It's Time to End Biden's Yemen War
The U.S. should admit failure and stop wasting its time and energy on an unnecessary war.
Hal Brands is annoyed that the U.S. isn’t making its illegal, pointless war in Yemen even more destructive:
The core issue is that Washington has hesitated to take stronger measures — such as sinking the Iranian intelligence ship that supports the Houthis, or targeting the infrastructure that sustains their rule within Yemen — for fear of inflaming a tense regional situation.
That approach has limited the near-term risk of escalation, but allowed Tehran and the Houthis to keep the showdown simmering at their preferred temperature. It also reflects the underlying fatigue of a US military that lacks enough cruise missiles, laser-guided bombs, strike aircraft and warships to prosecute the campaign more aggressively without compromising its readiness for conflicts elsewhere.

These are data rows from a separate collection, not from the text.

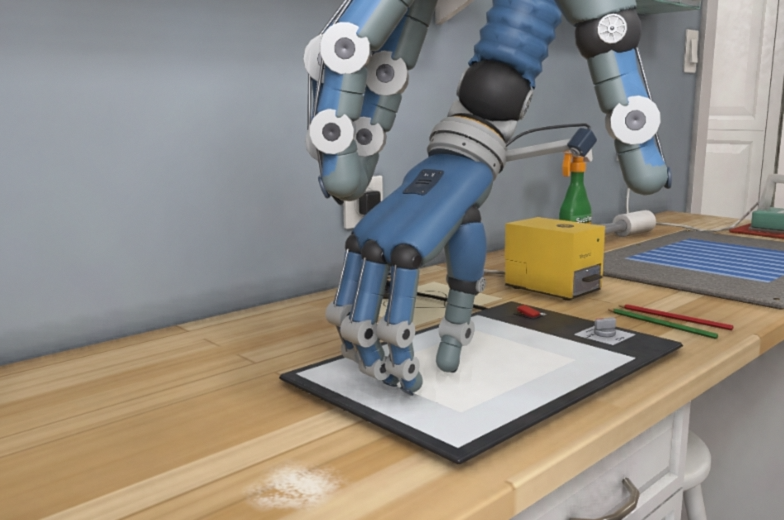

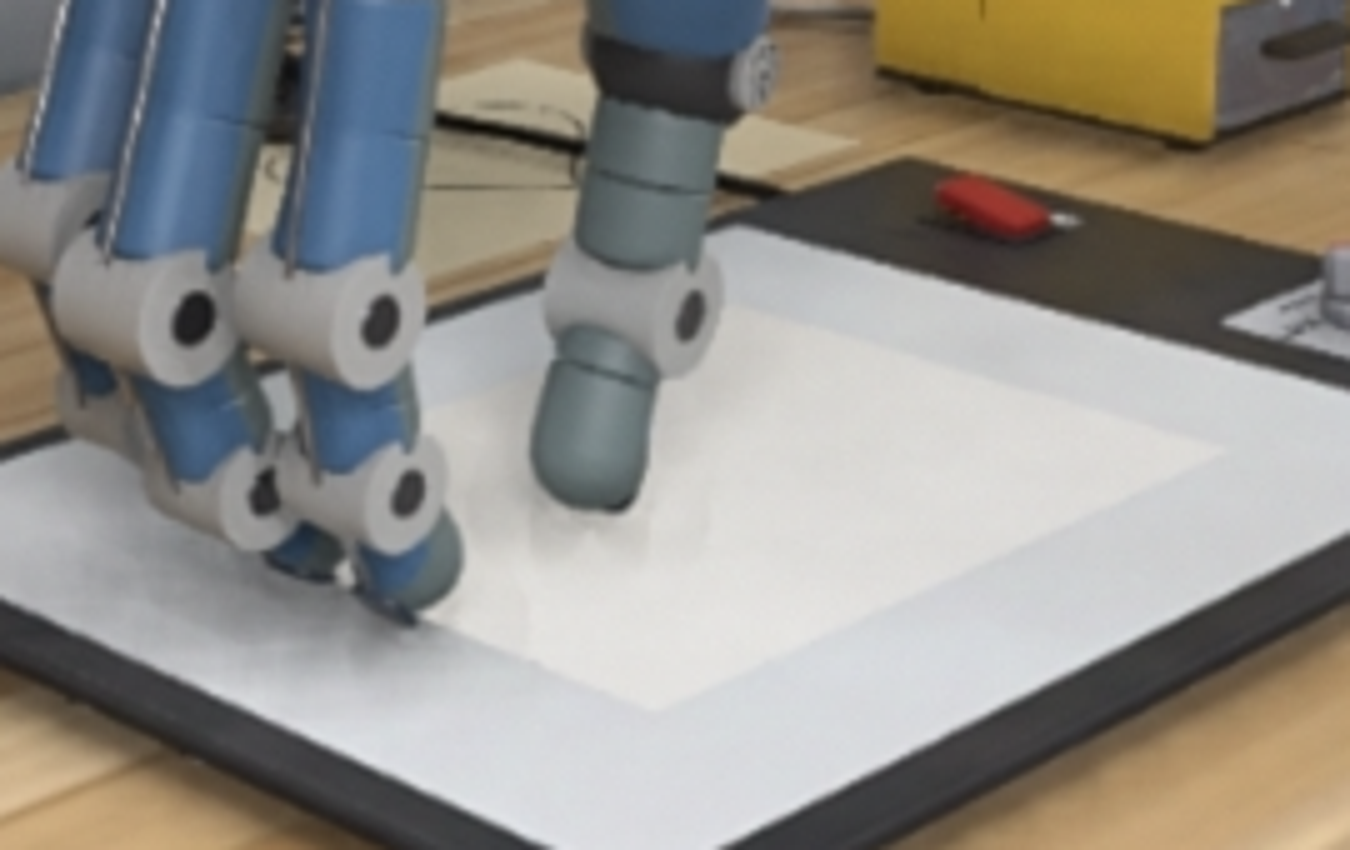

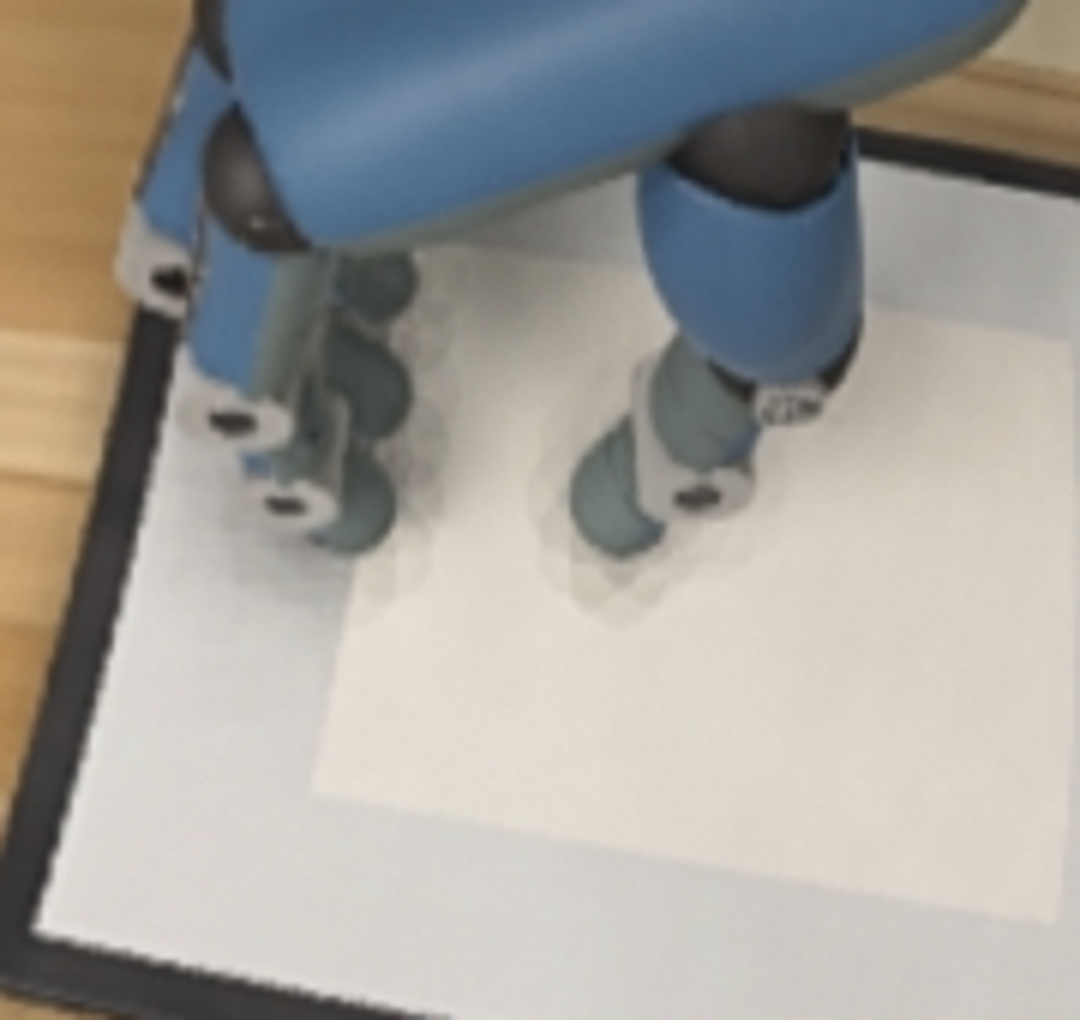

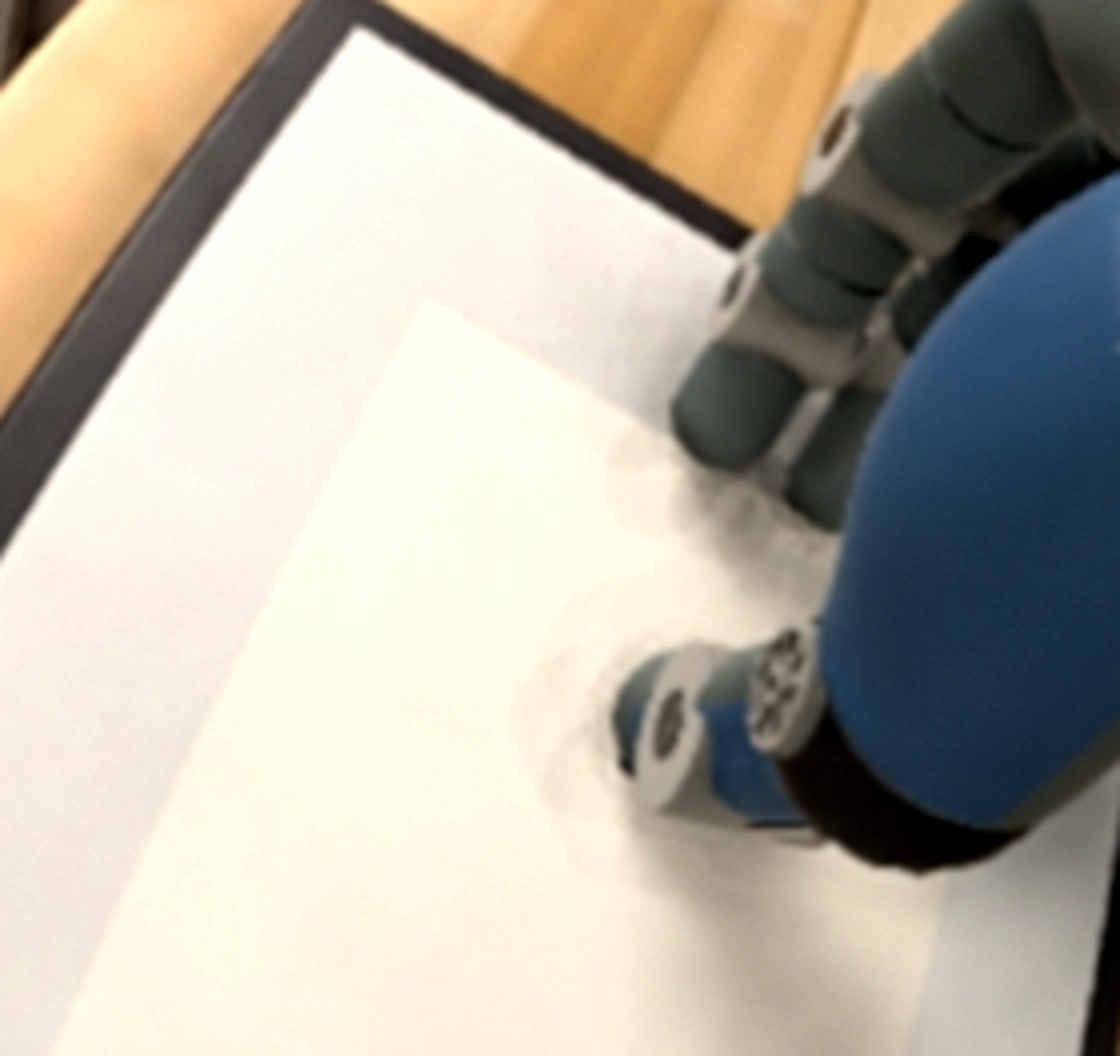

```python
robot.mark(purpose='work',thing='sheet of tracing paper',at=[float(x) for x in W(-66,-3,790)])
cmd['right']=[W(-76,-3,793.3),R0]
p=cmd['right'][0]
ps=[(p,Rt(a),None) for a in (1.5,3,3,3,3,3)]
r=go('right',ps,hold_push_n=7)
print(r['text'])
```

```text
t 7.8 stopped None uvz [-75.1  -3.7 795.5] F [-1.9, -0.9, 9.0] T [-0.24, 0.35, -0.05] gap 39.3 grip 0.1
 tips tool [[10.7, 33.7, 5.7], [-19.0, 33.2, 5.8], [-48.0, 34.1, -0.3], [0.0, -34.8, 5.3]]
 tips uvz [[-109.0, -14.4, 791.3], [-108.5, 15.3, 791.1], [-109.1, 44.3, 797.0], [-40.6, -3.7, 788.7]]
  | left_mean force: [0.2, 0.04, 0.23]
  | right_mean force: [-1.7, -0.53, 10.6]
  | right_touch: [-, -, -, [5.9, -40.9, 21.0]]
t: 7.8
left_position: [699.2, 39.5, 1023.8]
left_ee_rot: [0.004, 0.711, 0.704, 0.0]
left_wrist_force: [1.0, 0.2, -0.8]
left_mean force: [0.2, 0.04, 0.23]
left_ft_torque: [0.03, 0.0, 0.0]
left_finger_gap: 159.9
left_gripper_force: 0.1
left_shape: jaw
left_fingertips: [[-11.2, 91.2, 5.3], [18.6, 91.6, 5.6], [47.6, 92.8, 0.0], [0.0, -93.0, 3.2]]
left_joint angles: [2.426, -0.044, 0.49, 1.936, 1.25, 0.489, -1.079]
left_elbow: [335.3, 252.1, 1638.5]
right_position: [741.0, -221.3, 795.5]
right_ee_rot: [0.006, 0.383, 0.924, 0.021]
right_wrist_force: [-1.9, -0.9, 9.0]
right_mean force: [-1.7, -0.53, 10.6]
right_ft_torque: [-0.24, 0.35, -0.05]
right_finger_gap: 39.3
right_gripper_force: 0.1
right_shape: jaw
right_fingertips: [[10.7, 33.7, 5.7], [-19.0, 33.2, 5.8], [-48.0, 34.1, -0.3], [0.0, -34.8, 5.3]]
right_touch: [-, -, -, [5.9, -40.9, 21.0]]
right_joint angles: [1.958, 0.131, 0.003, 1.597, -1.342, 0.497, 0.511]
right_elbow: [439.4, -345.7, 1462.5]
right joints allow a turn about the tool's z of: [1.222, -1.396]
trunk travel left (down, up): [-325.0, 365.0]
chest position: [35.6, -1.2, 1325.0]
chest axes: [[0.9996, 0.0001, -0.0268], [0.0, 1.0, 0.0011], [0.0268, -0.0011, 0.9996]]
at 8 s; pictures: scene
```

The real problem with this war is that the U.S. and its allies have been trying to compel the Houthis through a bombing campaign that could not realistically succeed. The U.S. chose to escalate the conflict in January without having any idea of how it would achieve its stated goals. Now it is stuck with an ongoing conflict that it isn’t winning but that it refuses to end out of pride and stubbornness. Further escalation would destabilize the region more and expose more U.S. forces to attack, but it would not solve the main problem that the war has never been worth fighting.